My Favorite Utility Knife
I first wrote this post back in 2007. Yes, I know some of you may not have even been born yet, but I was well into my life as cook and baker, and shared what was one of my favorite knives at the time. Due to search engines, however, your past is always going to be hovering close to the present. One of the nice things about having a blog is that you can change it. We don’t often get a chance to change the past, with two thousand and eight blog posts under my belt, I’m fortunate that I can change my pants (or posts) whenever I want. So it’s time to revise it.
When I was a line cook, my favorite knife was not some fancy Japanese slicer that would allow you to cut a slice of apple so fine you could read the newspaper through it. When you’re working in a restaurant, you’re pretty much going full tilt as soon as you slip on your ugly, but comfortable work shoes (and believe me, I went through every kind of work shoe possible) in the pre-clog days (which I think may be over?) until the moment that all-important, post-work glass of wine hits your lips.

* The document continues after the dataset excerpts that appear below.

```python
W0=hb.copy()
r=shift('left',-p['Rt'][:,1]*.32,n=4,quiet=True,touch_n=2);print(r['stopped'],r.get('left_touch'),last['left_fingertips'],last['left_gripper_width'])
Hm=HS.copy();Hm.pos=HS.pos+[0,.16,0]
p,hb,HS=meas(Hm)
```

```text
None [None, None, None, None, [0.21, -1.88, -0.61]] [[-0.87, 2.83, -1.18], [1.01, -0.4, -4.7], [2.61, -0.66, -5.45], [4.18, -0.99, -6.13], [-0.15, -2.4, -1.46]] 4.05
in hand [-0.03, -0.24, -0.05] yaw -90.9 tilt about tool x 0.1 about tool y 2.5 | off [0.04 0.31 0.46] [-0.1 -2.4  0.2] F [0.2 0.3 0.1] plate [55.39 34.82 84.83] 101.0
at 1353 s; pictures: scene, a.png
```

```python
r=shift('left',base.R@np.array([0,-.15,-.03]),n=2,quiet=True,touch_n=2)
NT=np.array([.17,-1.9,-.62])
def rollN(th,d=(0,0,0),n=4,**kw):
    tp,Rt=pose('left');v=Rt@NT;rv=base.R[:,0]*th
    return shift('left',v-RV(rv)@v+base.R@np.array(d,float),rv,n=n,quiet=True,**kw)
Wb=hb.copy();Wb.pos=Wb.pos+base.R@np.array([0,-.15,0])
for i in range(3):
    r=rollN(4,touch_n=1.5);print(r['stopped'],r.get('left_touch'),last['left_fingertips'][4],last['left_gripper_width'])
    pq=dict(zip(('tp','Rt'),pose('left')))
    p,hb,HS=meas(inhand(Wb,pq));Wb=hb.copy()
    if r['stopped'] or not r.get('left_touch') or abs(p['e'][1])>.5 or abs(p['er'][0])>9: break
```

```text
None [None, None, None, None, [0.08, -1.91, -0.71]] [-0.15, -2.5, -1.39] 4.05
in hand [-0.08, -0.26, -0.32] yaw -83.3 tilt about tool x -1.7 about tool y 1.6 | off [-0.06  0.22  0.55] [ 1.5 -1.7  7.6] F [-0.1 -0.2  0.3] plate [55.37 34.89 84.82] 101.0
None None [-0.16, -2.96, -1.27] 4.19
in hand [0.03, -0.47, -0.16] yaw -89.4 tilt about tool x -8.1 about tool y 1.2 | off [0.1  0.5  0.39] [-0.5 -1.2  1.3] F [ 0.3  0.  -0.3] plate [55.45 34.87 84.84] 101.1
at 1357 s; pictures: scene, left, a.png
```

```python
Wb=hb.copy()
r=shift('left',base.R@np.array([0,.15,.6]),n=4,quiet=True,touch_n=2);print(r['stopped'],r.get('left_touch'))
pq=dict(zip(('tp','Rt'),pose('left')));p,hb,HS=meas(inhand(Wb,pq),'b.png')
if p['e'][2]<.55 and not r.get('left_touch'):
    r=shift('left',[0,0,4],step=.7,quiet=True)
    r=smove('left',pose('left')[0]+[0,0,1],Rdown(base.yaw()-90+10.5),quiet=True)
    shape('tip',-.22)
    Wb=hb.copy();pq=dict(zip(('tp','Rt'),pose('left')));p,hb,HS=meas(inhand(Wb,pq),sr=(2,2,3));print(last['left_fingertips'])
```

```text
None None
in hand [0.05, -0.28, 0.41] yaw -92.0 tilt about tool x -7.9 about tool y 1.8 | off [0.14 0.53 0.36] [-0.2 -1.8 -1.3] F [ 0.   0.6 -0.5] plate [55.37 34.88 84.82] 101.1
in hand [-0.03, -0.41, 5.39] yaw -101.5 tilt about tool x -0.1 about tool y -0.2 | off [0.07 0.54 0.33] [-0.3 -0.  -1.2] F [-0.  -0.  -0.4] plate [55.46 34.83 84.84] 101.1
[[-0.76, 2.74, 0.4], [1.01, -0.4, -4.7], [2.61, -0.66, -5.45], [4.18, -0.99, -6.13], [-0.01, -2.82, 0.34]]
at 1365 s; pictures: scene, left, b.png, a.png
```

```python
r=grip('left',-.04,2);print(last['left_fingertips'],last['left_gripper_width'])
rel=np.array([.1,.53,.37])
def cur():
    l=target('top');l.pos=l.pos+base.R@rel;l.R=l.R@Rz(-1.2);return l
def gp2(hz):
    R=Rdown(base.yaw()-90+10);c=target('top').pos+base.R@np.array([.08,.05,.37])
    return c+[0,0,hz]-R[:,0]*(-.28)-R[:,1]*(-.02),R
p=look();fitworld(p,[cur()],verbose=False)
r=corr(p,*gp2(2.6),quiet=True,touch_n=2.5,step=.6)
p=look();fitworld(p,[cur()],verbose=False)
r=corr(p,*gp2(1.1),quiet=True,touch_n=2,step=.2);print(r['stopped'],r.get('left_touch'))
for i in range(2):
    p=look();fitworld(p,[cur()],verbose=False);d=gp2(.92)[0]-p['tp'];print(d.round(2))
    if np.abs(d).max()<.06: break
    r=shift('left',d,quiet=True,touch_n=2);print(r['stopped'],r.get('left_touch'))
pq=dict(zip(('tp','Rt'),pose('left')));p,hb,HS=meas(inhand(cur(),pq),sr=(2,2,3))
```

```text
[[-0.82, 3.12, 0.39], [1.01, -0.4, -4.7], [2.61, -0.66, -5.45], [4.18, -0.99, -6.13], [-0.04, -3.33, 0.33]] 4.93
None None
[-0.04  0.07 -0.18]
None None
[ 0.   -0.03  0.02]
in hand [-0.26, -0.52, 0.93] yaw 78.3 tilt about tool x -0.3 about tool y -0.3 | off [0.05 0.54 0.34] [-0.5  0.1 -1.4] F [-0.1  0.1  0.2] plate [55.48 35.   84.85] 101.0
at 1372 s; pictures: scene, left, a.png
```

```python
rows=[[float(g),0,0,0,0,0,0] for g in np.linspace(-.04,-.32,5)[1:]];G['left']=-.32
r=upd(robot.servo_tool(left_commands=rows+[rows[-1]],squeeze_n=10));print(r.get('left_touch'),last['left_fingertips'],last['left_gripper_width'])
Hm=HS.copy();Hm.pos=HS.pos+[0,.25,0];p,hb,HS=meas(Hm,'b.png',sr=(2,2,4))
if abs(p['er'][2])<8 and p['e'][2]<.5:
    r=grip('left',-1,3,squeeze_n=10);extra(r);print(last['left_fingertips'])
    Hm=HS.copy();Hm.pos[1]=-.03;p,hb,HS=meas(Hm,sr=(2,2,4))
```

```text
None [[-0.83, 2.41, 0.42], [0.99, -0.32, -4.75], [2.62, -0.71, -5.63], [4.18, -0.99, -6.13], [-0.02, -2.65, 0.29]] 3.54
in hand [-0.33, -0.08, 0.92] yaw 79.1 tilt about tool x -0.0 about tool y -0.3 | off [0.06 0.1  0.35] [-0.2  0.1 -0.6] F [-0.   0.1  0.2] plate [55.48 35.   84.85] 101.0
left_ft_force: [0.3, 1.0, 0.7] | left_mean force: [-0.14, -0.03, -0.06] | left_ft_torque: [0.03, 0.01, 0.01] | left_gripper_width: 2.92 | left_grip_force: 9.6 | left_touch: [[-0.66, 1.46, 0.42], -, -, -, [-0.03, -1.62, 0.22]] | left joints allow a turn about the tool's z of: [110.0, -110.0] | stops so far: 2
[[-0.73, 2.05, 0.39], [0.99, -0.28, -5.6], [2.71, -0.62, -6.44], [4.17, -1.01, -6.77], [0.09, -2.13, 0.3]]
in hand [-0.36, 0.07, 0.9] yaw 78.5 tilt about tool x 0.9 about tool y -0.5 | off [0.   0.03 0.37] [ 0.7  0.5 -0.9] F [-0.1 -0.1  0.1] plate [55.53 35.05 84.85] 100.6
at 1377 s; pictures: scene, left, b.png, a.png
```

The three knives every cook needs, whether at home or at work, are a chef’s knife, a paring knife, and a bread knife. However every line cook (and home cook with a city-sized kitchen counter) knows that space is at a premium, and I added a small serrated knife to that trilogy collection. I loved that little knife, which cost me $7 at the time.
When the price of that knife went up, I discovered another knife, that was around the same price, which I used for everything, from slicing tomatoes to lopping off pieces from a baguette. Both knives seemingly disappeared from production and resisted my superior ability to find things online. (Which I’ve concluded is the only reason why people ask me to find information for them instead of searching for it themselves.)
So now it’s this little serrated number I’ve been reaching for, available as a Pro utility knife, or a standard model. It’s got it all; price, availability, and best of all, it’s sharp as heck.
I’ve had one of these for a couple of years and it’s still as efficient as the day I bought it. I use mine for everything: slicing crusty ficelles, roly-poly cherry tomatoes, beets, and especially excels at citrus. It does most jobs with the greatest of ease and its small size also makes it fabulous for space- (and money-) challenged cooks.
So I’m going to be using this for the next few years. In fact, I bought two, one with the fancier handle (called the pro model), and the regular model, which you can find online, although I found the regular ones being sold at a hardware store somewhere in New York City for only $5.99. So the best deals are not always online.